Installation, starting and adjustment of ventilation and air conditioning systems A Guide - страница 7

Such a system, using a cross-flow recuperator and made in the form of a monoblock, is characterized by a high efficiency of heat recovery, reaching 70%, and provides at least a twofold reduction in operating costs for air heating due to heat recovery (Fig.7).

Fig.7. Supply and exhaust system with recovery

Heat recovery units are designed for the organization of supply and exhaust ventilation in comfortable air conditioning systems, i.e. they change the temperature and humidity of incoming fresh air taking into account the climatic conditions inside the serviced room.

The cross-flow plate regenerative heat exchanger is made of a heat-conducting material having the property of selective permeability with respect to water molecules (practically the membrane is impermeable with respect to molecules of other gases and substances). Due to this, the difference in the partial pressures of water vapor in the outdoor and exhaust air leads to the transfer of moisture from one stream to another. In the cold season, water molecules from the wetter exhaust air penetrate through the membrane into the outside air stream, humidifying it. In the warm season, water molecules from the wetter outdoor air penetrate into the exhaust air stream, preventing excessive humidification of the room.

To heat the air in the supply ventilation units, heaters (air heaters) are used.

Fig.8. Water heater

High-temperature water or steam is used as a heat carrier for heaters. When the heating liquid is water, the heaters are marked as HW, when steam is marked as HS.

Heaters designed to work with a steam coolant are manufactured single – pass, with a water coolant-both single-pass and multi-pass. In single-pass heaters, the coolant passes through the entire bundle of tubes simultaneously from one collector to another, and in multi-pass collectors are separated by internal partitions that repeatedly change the direction of movement of the coolant, which increases the speed of water movement through the tubes and, as a consequence, increases the heat transfer of the heater. The connection of fittings in single-pass heaters is diagonal, and in multi-pass ones it is one-sided (Fig. 9).

Fig. 9. The flow diagram of the coolant in the heaters:

a – single–pass; b – multi-pass

Fins in the form of plates (plate heaters) or wound steel tape (spiral-wound heaters) are placed on the tubes to increase the contact area with the air passing through the heater. The outer fins are galvanized to reduce corrosion and better contact of the fins with the tubes. Fittings for the coolant are welded into the collectors, and to protect the fins from damage from the side, side shields are welded between the collectors. Flanges are used to connect the heater to adjacent elements of the ventilation system.
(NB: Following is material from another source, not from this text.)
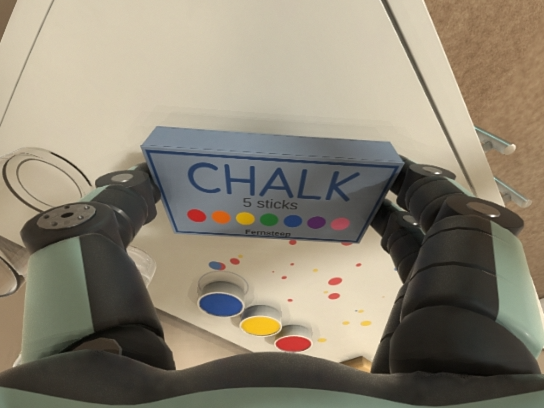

The arrangement of the tubes with the heating liquid can be consistent in the direction of air movement (corridor), staggered and offset along the corridor (most effectively). The tubes themselves can be either round or flat-oval in cross-section.

The best thermal engineering indicators have spiral-rolled bimetallic three- and four-row heaters for both steam (single-pass) and water (multi-pass) heater. The tubes for the heat carrier in these heaters are steel, the fins are rolled from aluminum.

Heaters are often grouped into several pieces, both with a parallel installation through the air, and with a sequential or combined one. If the heat carrier is steam, then the heaters are installed with a vertical arrangement of tubes and steam supply to the upper branch pipe; if the heat carrier is water, then the position of the tubes should be horizontal, which ensures the removal of air when filling the heaters with water and draining water from it when the system stops working.